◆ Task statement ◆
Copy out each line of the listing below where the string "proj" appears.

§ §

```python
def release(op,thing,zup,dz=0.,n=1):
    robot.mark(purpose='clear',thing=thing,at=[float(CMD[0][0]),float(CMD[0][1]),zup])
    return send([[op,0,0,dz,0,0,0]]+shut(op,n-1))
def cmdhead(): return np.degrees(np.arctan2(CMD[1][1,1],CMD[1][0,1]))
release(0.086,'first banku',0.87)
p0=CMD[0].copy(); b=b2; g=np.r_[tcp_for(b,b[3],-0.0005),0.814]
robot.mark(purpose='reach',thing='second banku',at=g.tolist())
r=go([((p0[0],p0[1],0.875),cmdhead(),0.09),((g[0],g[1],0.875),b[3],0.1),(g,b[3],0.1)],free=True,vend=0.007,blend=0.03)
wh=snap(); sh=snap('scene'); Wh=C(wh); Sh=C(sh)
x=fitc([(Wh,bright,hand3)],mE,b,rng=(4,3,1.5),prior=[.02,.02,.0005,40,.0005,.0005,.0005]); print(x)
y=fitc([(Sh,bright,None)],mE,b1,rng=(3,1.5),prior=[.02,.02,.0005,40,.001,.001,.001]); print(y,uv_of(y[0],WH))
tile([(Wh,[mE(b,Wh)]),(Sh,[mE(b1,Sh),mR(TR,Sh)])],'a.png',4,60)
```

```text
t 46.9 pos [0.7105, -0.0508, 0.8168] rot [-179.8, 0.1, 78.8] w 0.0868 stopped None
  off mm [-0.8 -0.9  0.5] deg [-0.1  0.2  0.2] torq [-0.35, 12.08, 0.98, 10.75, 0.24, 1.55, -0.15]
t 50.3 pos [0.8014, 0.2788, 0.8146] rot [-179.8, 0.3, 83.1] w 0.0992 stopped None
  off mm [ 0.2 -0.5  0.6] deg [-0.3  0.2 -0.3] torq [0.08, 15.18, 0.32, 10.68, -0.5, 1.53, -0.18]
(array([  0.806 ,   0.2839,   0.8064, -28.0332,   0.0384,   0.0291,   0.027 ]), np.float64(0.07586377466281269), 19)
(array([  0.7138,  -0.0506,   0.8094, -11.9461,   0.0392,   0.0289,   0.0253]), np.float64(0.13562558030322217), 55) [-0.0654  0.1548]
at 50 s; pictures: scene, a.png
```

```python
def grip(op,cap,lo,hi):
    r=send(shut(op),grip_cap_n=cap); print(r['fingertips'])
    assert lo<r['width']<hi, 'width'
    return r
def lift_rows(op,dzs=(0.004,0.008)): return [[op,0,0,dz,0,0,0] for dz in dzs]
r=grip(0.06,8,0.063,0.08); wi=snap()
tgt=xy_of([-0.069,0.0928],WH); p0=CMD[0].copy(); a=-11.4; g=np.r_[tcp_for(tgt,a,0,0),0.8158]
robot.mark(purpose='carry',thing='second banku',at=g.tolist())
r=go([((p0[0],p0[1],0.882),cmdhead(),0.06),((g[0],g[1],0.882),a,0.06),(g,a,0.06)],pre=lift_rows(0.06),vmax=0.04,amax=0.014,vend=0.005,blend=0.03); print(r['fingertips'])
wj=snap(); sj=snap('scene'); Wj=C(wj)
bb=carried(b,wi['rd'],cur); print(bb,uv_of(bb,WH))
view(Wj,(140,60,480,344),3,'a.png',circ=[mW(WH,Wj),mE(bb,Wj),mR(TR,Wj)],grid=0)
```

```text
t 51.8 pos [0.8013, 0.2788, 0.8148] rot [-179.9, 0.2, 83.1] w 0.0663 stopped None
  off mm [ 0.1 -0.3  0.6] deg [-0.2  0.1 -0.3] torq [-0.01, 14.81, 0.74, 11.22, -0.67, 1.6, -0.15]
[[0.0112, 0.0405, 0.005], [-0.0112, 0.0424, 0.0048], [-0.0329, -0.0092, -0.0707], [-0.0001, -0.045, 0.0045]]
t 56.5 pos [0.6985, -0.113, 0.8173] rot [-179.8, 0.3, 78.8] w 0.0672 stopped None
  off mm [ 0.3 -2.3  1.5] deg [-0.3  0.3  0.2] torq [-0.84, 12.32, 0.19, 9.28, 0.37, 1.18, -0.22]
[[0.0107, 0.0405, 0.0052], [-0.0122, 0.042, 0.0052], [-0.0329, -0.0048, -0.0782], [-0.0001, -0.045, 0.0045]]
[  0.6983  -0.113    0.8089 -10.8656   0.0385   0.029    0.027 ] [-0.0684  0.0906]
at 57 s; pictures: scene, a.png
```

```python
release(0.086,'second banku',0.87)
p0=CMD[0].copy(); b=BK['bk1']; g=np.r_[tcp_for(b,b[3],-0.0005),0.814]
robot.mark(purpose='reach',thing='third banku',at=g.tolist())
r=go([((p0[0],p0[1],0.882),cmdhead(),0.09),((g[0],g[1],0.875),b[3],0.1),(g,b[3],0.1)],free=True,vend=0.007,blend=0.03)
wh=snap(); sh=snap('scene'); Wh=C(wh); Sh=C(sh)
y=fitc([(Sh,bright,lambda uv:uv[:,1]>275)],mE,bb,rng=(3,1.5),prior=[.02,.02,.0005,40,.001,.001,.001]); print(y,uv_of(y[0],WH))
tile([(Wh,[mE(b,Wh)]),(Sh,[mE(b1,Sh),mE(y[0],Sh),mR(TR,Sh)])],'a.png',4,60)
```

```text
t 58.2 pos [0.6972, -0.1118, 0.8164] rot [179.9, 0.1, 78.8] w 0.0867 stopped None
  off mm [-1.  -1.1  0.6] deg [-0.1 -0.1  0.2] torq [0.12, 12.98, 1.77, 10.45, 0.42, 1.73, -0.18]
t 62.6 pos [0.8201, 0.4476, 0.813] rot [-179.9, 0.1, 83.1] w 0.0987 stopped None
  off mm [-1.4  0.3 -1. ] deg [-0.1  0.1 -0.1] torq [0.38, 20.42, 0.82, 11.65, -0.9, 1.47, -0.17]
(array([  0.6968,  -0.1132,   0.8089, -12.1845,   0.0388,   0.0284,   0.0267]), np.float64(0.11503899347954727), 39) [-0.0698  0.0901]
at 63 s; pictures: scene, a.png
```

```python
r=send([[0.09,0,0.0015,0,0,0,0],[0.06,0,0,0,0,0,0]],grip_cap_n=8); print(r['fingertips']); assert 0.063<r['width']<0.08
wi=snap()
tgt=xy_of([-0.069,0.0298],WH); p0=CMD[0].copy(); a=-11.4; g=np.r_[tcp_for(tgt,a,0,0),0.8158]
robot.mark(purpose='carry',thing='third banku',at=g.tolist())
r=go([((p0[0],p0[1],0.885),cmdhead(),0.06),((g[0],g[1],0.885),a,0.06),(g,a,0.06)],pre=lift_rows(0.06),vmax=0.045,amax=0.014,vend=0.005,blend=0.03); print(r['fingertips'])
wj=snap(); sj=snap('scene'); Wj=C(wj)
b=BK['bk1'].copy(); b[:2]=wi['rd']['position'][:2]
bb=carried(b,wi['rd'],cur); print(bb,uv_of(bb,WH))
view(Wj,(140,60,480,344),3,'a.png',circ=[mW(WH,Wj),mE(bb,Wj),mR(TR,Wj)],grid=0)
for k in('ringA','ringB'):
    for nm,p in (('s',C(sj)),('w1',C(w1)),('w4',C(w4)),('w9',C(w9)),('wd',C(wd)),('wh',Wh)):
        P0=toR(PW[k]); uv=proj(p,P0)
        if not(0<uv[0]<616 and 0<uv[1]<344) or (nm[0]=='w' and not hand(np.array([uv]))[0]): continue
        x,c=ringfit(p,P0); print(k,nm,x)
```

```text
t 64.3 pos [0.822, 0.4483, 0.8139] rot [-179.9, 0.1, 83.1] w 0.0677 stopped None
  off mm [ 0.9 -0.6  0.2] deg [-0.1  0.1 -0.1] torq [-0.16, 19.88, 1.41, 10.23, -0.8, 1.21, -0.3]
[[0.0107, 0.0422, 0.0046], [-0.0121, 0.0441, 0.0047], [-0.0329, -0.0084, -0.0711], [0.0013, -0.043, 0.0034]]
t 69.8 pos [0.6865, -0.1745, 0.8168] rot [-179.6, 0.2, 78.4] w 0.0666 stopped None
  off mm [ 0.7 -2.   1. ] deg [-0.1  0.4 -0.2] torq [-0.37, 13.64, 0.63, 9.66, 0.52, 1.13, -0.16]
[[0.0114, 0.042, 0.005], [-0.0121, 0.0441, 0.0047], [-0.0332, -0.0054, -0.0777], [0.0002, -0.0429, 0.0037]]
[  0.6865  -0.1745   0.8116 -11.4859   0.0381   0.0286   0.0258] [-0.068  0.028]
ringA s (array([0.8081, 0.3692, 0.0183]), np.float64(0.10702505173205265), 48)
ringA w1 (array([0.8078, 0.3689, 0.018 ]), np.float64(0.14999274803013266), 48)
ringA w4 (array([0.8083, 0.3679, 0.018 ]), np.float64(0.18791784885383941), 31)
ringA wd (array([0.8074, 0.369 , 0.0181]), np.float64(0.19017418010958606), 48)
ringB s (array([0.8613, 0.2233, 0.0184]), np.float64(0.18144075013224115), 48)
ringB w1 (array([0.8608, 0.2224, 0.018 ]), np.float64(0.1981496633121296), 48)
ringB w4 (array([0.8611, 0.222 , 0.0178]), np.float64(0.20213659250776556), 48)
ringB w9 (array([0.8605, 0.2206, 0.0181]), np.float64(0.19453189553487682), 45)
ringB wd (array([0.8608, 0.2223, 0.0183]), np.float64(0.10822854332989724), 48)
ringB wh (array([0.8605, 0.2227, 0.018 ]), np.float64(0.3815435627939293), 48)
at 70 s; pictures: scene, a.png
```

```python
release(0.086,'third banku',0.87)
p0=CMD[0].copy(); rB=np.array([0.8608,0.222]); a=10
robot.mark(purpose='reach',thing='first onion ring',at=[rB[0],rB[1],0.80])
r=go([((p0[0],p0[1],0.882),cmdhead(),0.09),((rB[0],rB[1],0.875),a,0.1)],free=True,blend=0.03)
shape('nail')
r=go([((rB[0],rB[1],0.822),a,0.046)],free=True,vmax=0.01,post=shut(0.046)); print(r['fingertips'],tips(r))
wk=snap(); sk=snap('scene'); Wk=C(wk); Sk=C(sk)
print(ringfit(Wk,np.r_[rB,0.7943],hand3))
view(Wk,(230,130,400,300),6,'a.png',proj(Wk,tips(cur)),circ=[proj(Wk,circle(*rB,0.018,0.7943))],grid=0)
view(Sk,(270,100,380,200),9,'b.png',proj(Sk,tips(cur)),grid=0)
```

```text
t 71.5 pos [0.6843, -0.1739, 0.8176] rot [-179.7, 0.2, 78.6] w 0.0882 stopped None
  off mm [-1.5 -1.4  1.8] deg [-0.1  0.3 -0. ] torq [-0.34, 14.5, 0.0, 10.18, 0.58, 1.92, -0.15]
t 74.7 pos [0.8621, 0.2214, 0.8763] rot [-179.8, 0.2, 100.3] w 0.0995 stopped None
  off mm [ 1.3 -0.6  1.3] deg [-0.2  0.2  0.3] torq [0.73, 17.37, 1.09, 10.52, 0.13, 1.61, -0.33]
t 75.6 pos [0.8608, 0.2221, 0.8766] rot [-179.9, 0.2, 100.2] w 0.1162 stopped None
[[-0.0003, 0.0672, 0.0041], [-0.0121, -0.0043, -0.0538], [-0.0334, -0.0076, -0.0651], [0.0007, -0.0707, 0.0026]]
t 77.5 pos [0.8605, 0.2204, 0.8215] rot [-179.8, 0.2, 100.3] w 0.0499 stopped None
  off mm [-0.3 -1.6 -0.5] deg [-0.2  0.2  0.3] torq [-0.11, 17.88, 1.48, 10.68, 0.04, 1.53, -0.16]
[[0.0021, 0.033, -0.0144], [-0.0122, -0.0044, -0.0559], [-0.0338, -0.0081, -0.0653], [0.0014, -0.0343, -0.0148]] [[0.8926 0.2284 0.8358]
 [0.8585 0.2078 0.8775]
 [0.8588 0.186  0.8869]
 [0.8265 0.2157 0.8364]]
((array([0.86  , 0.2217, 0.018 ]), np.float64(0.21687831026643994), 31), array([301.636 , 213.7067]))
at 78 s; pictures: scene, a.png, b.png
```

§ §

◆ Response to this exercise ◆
        P0=toR(PW[k]); uv=proj(p,P0)
view(Wk,(230,130,400,300),6,'a.png',proj(Wk,tips(cur)),circ=[proj(Wk,circle(*rB,0.018,0.7943))],grid=0)
view(Sk,(270,100,380,200),9,'b.png',proj(Sk,tips(cur)),grid=0)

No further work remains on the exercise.